Quella stessa Terra che rischia di puzzare di gas azero sporco di dittatura, di cemento armato, di filo spinato, di terre confiscate, di diritti negati, di economie locali distrutte, di un Sud ancora una volta stuprato e succube degli interessi del più forte.
Le chiedo di valutare se davvero la Politica che siete chiamati a rappresentare voglia assumersi la grave responsabilità di privare i nostri figli di ciò che spetta loro.
Mi affido a Lei, che in questa sede rappresenta il popolo, quello a cui sempre guardo nello svolgimento della mia professione…”.

Impossibile non provare, comunque la si pensi nello specifico, almeno un brivido dentro.

L’ avrà letta, Giuseppe Conte, questa lettera? Pare di no, o comunque non l’ha meditata. Forse, non l’ha capita, così come probabilmente dell’ intera questione del gasdotto ha capito poco e punto.

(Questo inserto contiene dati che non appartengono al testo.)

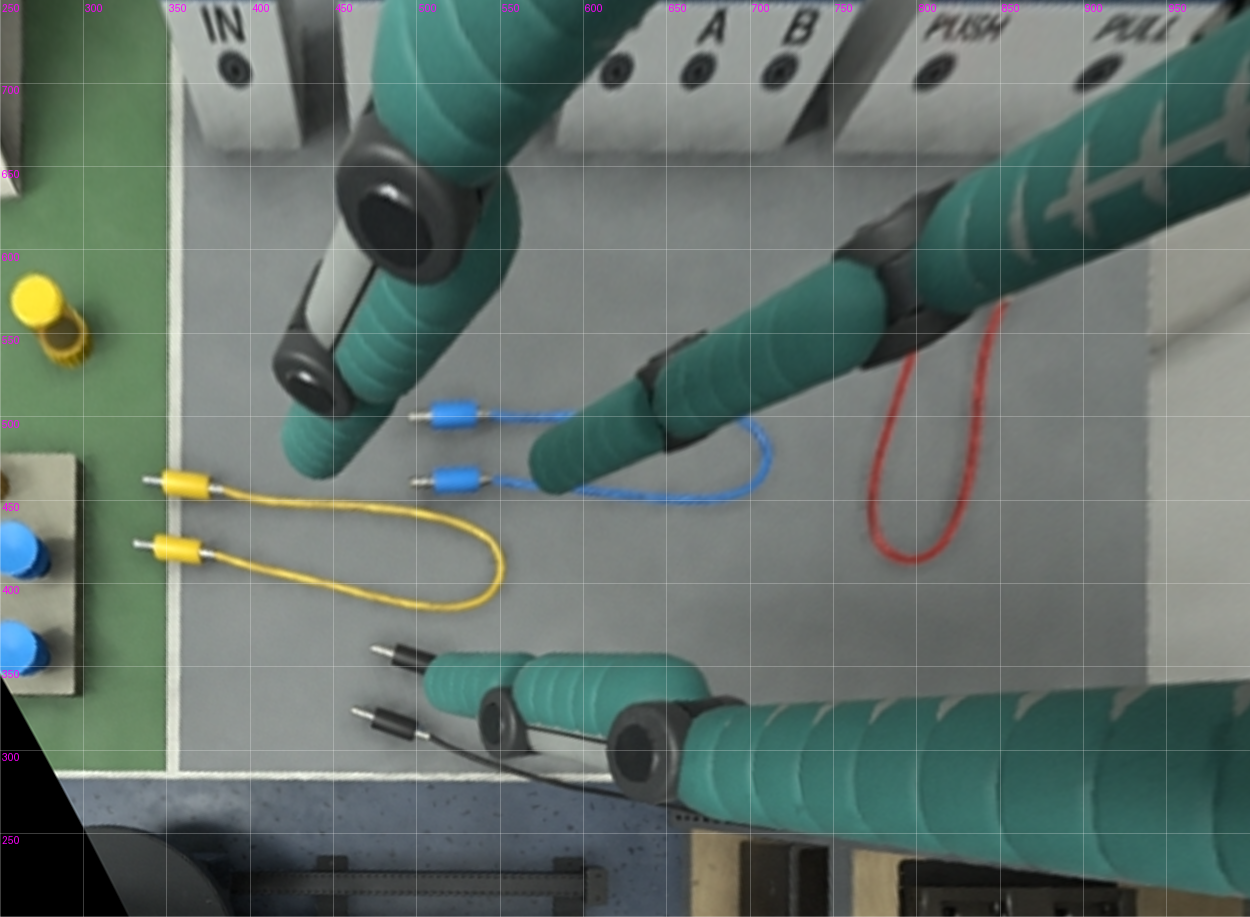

Dopo la sua comunicazione totalmente negativa di ieri sera, le Mamme No Tap hanno diffuso questa mattina via social la seguente nota politica, sempre indirizzata direttamente al presidente del Consiglio:
ORA BASTA DAVVERO: LA BEFFA, OLTRE AL DANNO, LA RISPEDIAMO AL MITTENTE!

Al grido di “Onestà, Onestà, Onestà” i parlamentari di questo governo, da lei presieduto Sig Giuseppe Conte, hanno basato la campagna elettorale, blaterando di ambiente, sviluppo sostenibile ed energia pulita quali vessilli di battaglie civili e di un tanto auspicato “Cambiamento” da parte dei cittadini.

Lei, premier di questo governo, lei si è autoproclamato “l’avvocato di tutti gli italiani” ed ora dichiara di voler prestare particolare attenzione alla nostra Comunità. No, grazie!

Noi siamo stanchi di affermazioni e slogan privi di significato, siamo stanchi di promesse disattese e di interpretazioni fantasiose. Noi non desideriamo ricevere attenzione da parte del governo. Rivolgete da qualche altra parte le vostre “preziose attenzioni”, perché qui i problemi sono nati proprio dai troppi interessi che hanno “attenzionato” questa terra.

Non abbiamo bisogno di altra ipocrisia, non abbiamo bisogno di attenzioni: rivendichiamo Diritti, Dignità, Orgoglio!